Sunday, July 02, 2006

Croquet

Croquet is, of course, a sport known around the world as an excellent excuse to drink in public. And it serves this purpose well: the combination of jealousy, violence, rage, and color-coded balls often lead to alcoholism.

This is, however, only the tip of the proverbial ice sculpture: croquet is a fine, noble sport enjoyed for thousands of years by poofters, punters, and the occasional berk. The goal of this game is to reach the home staff before all comers, which explains the use of mallets – one must be ready at all times to defend one's position against interlopers, other players, and pedestrians with too much curiosity and a failing of respect for the painted ball.

This game, like many others, originates in deeper, darker areas of history (quite like basketball's iniquitous origins in the middle ages as a form of torture); namely, it comes from the lotus fields of the deep orient. The mallets were used, traditionally, to crush the lotus's delicate blossoms into a fine, shapeless, soulless pulp – the pulper (for the pulper was so called) would use a living child as pestle, scattering the blossoms along the child's back and pounding the mallet about wildly until the blossoms were no more. The juice, liberally mixed with the resulting bodily fluids, was then squirreled away in a large plastic box, in which a variety of balls, color-coded for easy identification, were rolled. Archaeologists believe the red balls were filled with mercury, and the black balls represented peace.

Like all familiar, daily rituals, these permutations took on a significance far outweighing their soporific roots. Descendants of the lotus blossom trade believed the mallets could be used to ward off spirits, and indeed, the haunting of the Savoy was ended by the judicious use of a blue croquet mallet, a red ball, and three wickets, sharpened into vicious tines.
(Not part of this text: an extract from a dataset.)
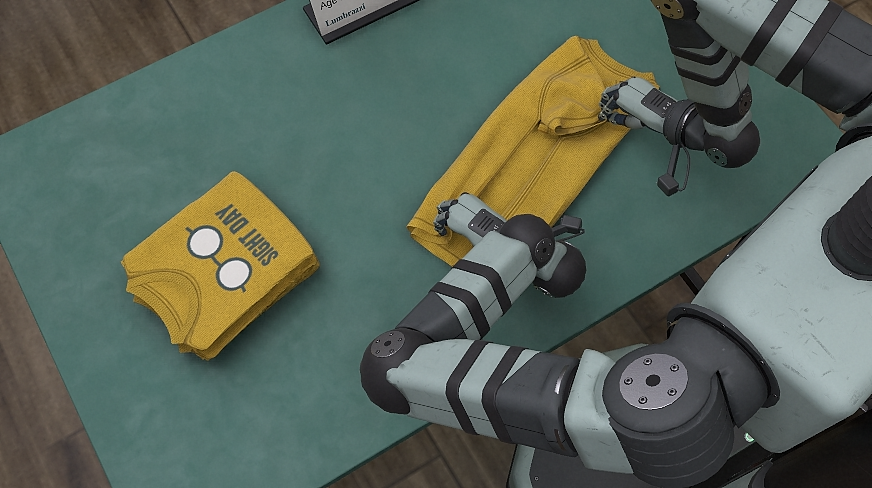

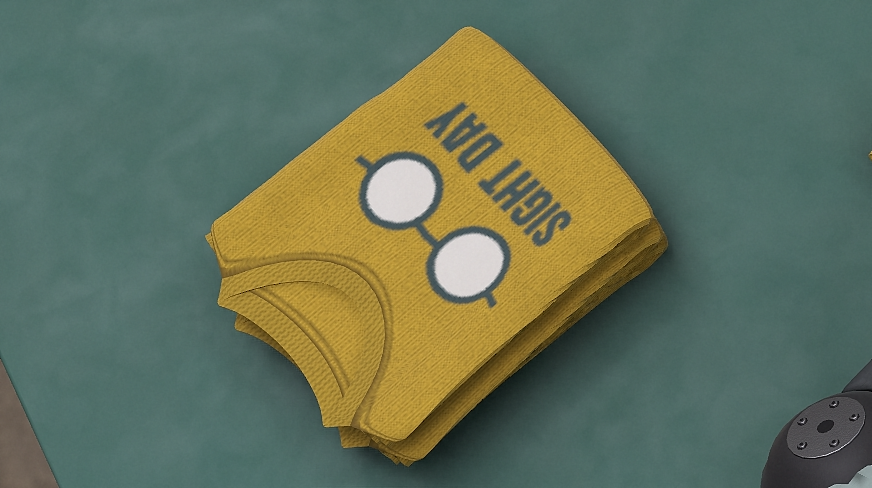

The Vikings used croquet mallets to settle duels amongst children, in place of legal trials. Blankets were spread over the ground, and the combatants had to stay within the clothy confines. Each participant was given three mallets and three balls – for hurling – hence the traditional six of each sets one might find in a local croquetery. The child with the least shattered mallets and hurled balls when an opponent gave up was declared the winner.

The Romans, infatuated with the barbarians, adopted this game as well, giving it a place of high honors in the coliseum. It's said that Spartacus won the loyalty of a century of Danish slaves because of his coliseum-won prowess at the hammer and hurl – as croquet was then called, as it was the style at the time.

The sport as we know it has been attributed to many sources: one such claims Tate and Hamilton, pressed by society into a duel, spread their picnic blankets in a park and had at each other with mallets blazing. Then, of course, one tripped over a wicket, and shot his opponent in the face. Thus, so the story goes, was the game born.

This is, of course, mere fancy. Some anthropologists and popular culture critics claim it is precisely this surfeit of apocryphal stories about the game that make it so popular with the foolish, fond, and moon-pated. However, the real origin is much more mundane.

Napoleon decreed it so to keep his forces in order before the battle of Waterloo.